Aussie Pilley the star as champions fall at PSA World Series finals

Aussie Pilley the star as champions fall at PSA World Series finals

DUBAI – Australian Cameron Pilley led a series of shocks at the season-ending PSA World Series finals on Friday as world number one Mohamed Elshorbagy ended his tremendous season with a defeat.

Cameron Pilley of Australia (R) plays a forehand to Mohamed El Shorbagy of Egypt during their semi-final match of the Dubai PSA World Series Finals squash tournament in Dubai on May 27, 2016

World champion Nour El Sherbini lost to Laura Massaro and Nicol David lost her grip on a trophy she has held for four years as Raneem El Welily, who lost her world number one ranking not long ago, sealed the chance to claim the biggest title of her career.

But Pilley was the big story as he became the most surprising finalist for many years.

The 33-year-old Australian has never yet made the world’s top ten, let alone qualified for the eight-man World Series finals before, but after upsetting all odds with an 11-9, 11-5 win over Elshorbagy he has become the first Aussie to reach the final of the tour’s flagship event for a decade.

Elshorbagy was devastated after his totally unexpected defeat. Pilley kept the ball magnetically tight along the backhand wall and continually frustrated Elshorbagy’s attacking ambitions.

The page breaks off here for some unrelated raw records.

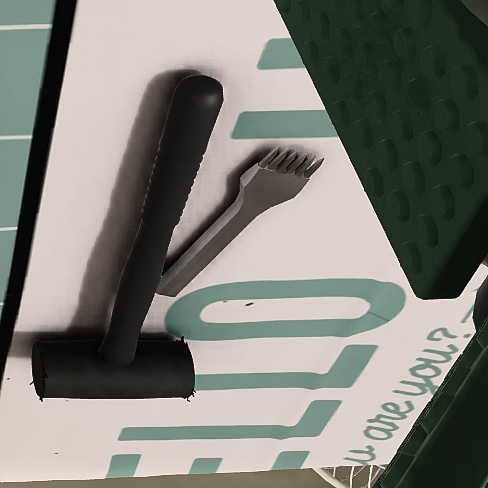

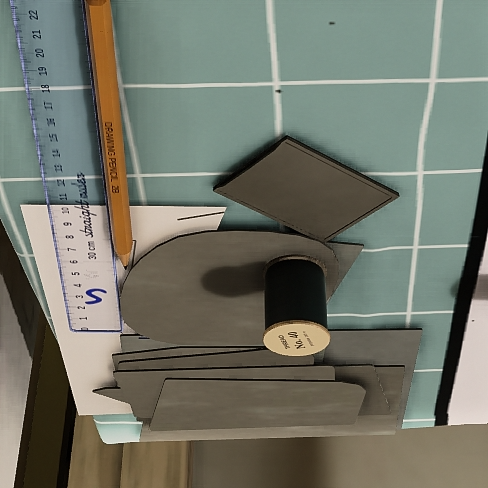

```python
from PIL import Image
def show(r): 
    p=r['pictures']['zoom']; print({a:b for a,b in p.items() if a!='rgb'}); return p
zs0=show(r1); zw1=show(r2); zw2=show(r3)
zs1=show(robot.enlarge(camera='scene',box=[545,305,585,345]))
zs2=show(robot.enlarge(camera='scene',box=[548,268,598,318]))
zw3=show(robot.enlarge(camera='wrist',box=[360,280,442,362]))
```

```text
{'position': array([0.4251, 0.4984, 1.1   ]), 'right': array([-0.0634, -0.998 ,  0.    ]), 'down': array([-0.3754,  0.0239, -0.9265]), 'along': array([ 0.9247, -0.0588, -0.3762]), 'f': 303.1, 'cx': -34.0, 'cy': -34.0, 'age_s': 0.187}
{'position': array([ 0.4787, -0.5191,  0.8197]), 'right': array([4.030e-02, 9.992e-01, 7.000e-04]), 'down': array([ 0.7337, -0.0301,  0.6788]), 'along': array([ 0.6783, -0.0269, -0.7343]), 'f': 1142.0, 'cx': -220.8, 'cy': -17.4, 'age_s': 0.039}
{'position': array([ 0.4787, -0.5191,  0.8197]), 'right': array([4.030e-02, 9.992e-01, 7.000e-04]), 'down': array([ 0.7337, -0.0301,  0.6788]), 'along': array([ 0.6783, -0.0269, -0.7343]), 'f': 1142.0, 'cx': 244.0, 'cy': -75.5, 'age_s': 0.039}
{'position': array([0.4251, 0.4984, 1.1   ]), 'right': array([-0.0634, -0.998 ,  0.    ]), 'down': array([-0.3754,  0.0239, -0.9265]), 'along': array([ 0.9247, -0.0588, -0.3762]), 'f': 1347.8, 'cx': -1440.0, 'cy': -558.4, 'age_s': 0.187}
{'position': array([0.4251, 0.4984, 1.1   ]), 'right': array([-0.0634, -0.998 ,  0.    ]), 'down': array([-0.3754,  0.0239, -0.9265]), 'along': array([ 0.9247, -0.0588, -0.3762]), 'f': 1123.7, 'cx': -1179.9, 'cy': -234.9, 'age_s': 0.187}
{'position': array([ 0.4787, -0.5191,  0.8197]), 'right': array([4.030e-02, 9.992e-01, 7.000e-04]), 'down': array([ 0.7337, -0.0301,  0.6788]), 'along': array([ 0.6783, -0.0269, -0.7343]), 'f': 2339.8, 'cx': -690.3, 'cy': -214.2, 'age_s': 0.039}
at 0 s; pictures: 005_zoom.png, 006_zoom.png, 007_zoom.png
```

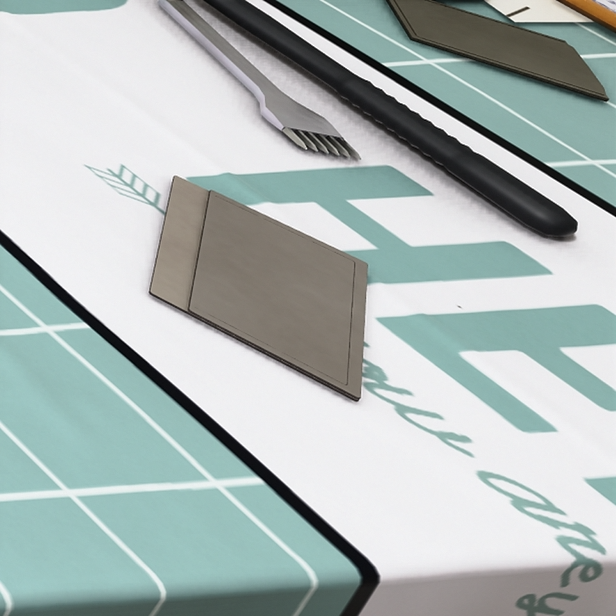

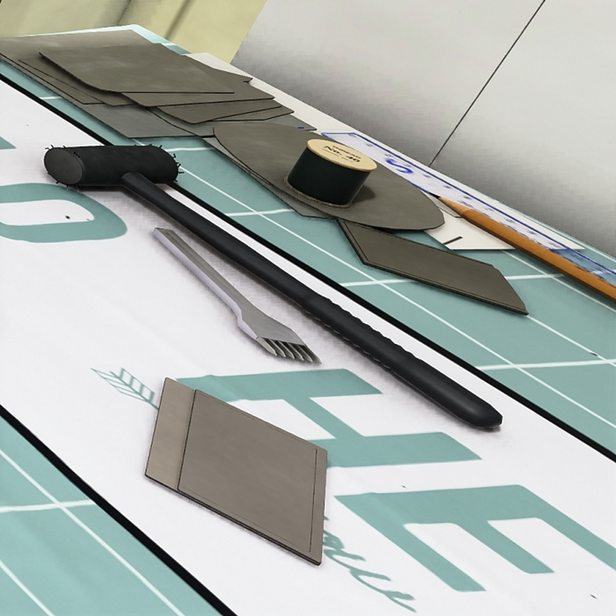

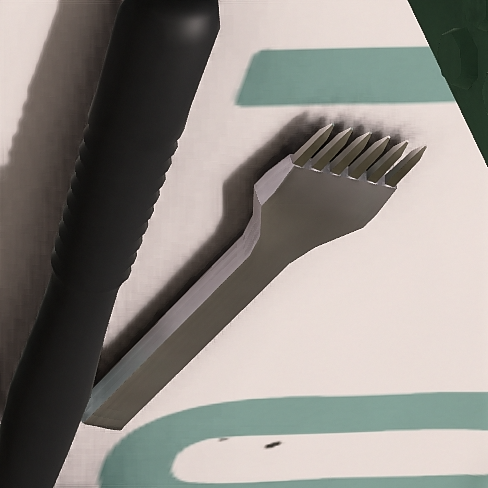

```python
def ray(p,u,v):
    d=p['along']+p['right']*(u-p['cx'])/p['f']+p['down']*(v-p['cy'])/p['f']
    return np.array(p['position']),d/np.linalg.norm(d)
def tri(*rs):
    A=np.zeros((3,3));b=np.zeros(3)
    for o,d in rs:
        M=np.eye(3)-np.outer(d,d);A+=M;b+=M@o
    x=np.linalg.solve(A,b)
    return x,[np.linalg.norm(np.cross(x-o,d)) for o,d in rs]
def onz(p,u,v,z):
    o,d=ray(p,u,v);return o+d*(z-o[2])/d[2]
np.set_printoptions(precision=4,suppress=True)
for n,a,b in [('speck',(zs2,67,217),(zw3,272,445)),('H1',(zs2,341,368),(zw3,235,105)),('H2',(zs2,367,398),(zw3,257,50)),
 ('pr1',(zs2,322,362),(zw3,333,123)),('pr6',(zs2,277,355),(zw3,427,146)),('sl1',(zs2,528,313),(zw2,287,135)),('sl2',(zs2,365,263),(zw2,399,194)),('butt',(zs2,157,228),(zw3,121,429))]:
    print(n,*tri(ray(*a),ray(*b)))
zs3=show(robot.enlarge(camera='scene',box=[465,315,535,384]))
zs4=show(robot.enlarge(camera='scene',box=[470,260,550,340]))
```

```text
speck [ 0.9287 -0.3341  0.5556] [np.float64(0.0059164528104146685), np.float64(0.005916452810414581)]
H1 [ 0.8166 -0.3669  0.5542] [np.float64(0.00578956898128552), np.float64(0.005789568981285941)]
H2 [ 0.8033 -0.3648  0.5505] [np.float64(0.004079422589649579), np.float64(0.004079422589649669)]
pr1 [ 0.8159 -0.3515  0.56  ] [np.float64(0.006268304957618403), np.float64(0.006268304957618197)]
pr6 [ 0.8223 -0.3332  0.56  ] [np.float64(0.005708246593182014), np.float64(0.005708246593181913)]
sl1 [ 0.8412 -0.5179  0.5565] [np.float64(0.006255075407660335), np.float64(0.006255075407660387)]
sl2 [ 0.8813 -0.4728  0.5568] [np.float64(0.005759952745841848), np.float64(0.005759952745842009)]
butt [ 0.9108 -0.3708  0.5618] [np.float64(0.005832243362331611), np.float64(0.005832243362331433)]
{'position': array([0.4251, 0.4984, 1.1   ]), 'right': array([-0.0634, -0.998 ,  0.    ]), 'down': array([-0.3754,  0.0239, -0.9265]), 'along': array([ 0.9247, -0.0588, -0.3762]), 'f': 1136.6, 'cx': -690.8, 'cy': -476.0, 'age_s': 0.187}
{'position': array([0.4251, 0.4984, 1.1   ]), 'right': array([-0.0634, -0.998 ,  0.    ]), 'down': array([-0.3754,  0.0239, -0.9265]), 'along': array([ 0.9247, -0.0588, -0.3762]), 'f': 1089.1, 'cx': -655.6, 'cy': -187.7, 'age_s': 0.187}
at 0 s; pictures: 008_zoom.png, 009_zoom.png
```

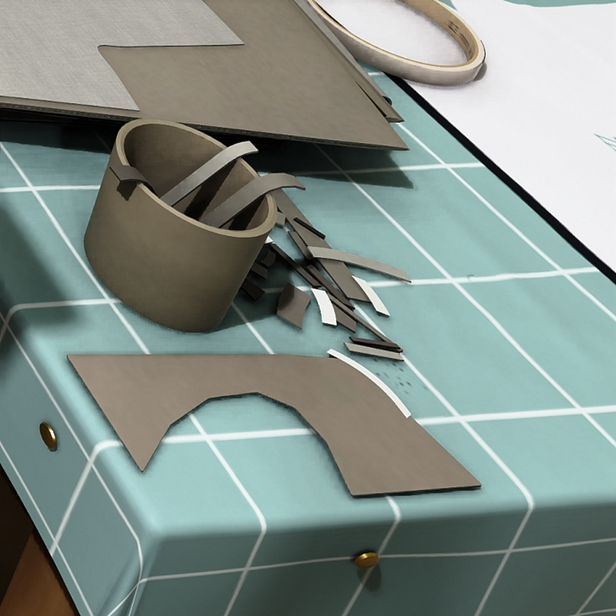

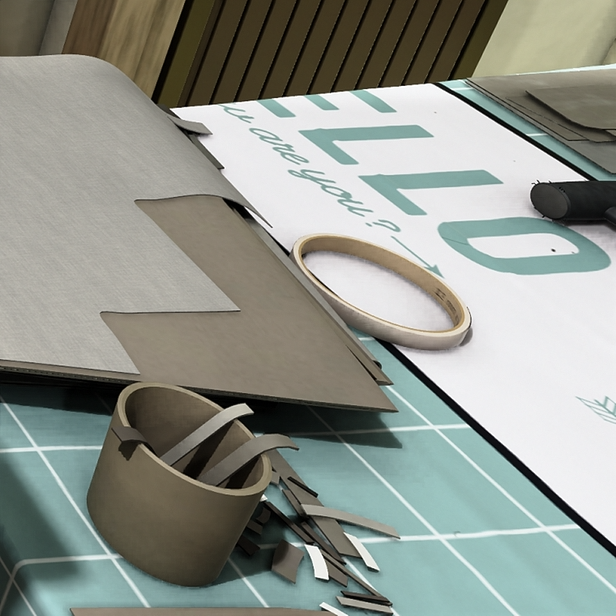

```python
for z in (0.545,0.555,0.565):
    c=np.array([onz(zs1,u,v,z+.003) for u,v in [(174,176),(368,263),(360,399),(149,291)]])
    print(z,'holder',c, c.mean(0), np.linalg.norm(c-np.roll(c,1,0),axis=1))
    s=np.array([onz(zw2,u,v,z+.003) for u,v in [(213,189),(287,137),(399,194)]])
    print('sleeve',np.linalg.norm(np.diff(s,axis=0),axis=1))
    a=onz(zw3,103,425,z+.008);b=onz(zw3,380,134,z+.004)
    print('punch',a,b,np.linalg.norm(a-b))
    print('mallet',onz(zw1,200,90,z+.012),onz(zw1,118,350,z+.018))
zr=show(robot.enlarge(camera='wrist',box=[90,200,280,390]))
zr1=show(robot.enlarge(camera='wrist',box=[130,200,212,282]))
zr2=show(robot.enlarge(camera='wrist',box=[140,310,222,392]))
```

In the second game Elshorbagy looked jaded and seemed to feel the pressure, increasingly arguing against refereeing decisions. Once he was ordered to get on with the match but afterwards he was generous with his praise.

“Cameron barely got into these World Series finals but he didn’t come to make up the numbers,” Elshorbagy said. “He beat seeds, he deserved to win, and now he has a chance to win the title.”

On Saturday. Pilley will attempt to emulate the achievement of his compatriot, Anthony Ricketts, who won this title a decade ago.

But against Gregory Gaultier, the world champion from France, who looks completely revived after a lengthy ankle injury and who despatched the game’s fastest mover, Miguel Angel Rodriguez 11-7, 11-7, that will be very difficult.

The most emotional of all the winners and losers came from the semi-final in which David played her way intelligently to a 5-2 lead in the final game but still found a tiring Welily skilful enough to push through to an 11-5, 8-11, 11-8 victory — a reversal of a world final result.

The match points which David saved in the 2014 final in Welily’s home city of Cairo will live long in the memory, but now hers was the agonising defeat as a title she has held for four years slipped away.

– Positive effort –

It was nevertheless a positive effort by one of the sport’s legends, who adapted well enough to the combination of the lower tin and the shorter format here to come near to beating one of the tour’s most talented stroke makers.

“I can feel her (David’s) game has changed,” Welily acknowledged. “She was also definitely very keen to win today –- she was giving out the vibes, but I wanted to win too and I am glad they didn’t intimidate me.”

The Egyptian was importantly helped by a lucky back wall nick at 9-8, which made the ball roll dead. She had made her luck though by responding boldly to the momentum which David generated, and she had also eked out her energy well.

“I just needed to lengthen the rallies a bit more,” said David, who bravely claimed to have been pleased with her performance whilst looking devastated by the result.

Despite being world champion, Sherbini had always looked vulnerable.

“I know what it is like to win the world title, and how hard it is to keep the training going, so I am sure that Nour hasn’t been hitting the ball much,” said Massaro after beating the 20-year-old Egyptian 12-10, 11-6.

“I’m pleased that I kept my intensity high, and I also reminded myself to make a push to finish it off. I shall try to do the same tomorrow.”

The last time the Englishwoman played against Welily she won, and this time the Egyptian will be the one seeking revenge. The vibes will be different.